The pandemic has had dramatically different consequences for the finances of payers and providers.
What a strange time it has been for American healthcare payers and providers.
When the nation’s governors issued stay-at-home order and advisories in March and April, routine healthcare came to a grinding halt. Elective procedures were canceled or postponed. Hospitals had created capacity for what many expected to be a huge influx of patients with COVID-19 who could overwhelm their finite supply of hospital beds, intensive care units, respirators and personal protective equipment. In some hotspots and at some hospitals in those hotspots, that influx occurred, and there was another surge of cases in some parts of the country in July. But in other places and for many providers, the COVID-19 pandemic led to a precipitous decline in use and with that drop, a drop in revenue.
About 1.4 million healthcare workers lost their jobs in April. The American Hospital Association said that collectively, the country’s hospitals suffered $200 billion in financial losses because of COVID-19 from the beginning of March through the end of June. Lou Ellen Horwitz, CEO of the Urgent Care Association, says urgent care centers were a “ghost town” in March and April. Based on its financial and other data from a representative sample of 800 hospitals, Kaufman Hall said that hospital operating margins fell by nearly 300% in April 2020 relative to April 2019. In its August “flash report” on hospitals, the Chicago-based consulting firm said hospital operating margins were down 96% compared with the first seven months of 2019.
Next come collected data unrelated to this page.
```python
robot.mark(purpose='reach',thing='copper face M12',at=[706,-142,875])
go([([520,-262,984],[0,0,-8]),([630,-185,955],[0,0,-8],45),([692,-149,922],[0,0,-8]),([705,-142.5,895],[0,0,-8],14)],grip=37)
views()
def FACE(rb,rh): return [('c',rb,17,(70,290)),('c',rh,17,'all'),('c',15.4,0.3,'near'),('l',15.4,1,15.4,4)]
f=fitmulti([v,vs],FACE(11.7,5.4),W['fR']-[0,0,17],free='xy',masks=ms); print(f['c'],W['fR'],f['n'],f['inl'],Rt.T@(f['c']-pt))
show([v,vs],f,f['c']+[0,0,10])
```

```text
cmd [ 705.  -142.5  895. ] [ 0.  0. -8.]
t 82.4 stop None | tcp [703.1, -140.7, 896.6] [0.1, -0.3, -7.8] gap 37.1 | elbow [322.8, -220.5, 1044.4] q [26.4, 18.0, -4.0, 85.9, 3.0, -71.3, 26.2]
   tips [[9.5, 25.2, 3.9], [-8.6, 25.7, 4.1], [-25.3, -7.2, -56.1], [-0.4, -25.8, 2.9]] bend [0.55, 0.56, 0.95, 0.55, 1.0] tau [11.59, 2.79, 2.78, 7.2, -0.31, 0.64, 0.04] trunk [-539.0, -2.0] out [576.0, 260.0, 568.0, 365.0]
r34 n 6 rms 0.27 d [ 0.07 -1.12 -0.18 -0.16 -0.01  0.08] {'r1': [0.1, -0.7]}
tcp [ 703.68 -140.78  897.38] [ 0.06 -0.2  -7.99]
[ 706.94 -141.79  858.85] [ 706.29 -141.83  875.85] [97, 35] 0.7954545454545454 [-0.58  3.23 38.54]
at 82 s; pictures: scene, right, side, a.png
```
Of course, for payers the lack of utilization had just the opposite effect on their finances. By and large, premiums dollars kept on flowing in and claims, and therefore healthcare expenditures, disappeared. As a result, insurers enjoyed huge margins, especially in the second quarter and likely in the third, although probably not as large. Research by Adam Block, Ph.D., an assistant professor of public health at New York Medical College, on the Managed Healthcare Executive® website shows that net operating income in the second quarter of this year had increased by an average of 136.7% relative to the second quarter of 2019 for five publicly traded insurers (UnitedHealth Group, Anthem, Cigna, Centene Corporation and Molina Healthcare).
“It makes a lot of sense because if all of the elective procedures went away and we are all still paying (the) same premiums that we were…earlier in the year, pre-COVID(-19), that money all stays as retained earnings for the health plans,” Block said in an interview.
The response
Many providers have received federal funding through the Paycheck Protection Program and Health Care Enhancement Act and the Coronavirus Aid, Relief, and Economic Security (CARES) Act, which allocated $175 billion for healthcare providers. Kaufman Hall’s calculation of the relative decrease in operating margin for the first half of the year compared with 2019 goes from 96% to 28% once CARES Act money is included. That’s still a significant drop in operating margin, but it also shows that the CARES Act has made a significant difference.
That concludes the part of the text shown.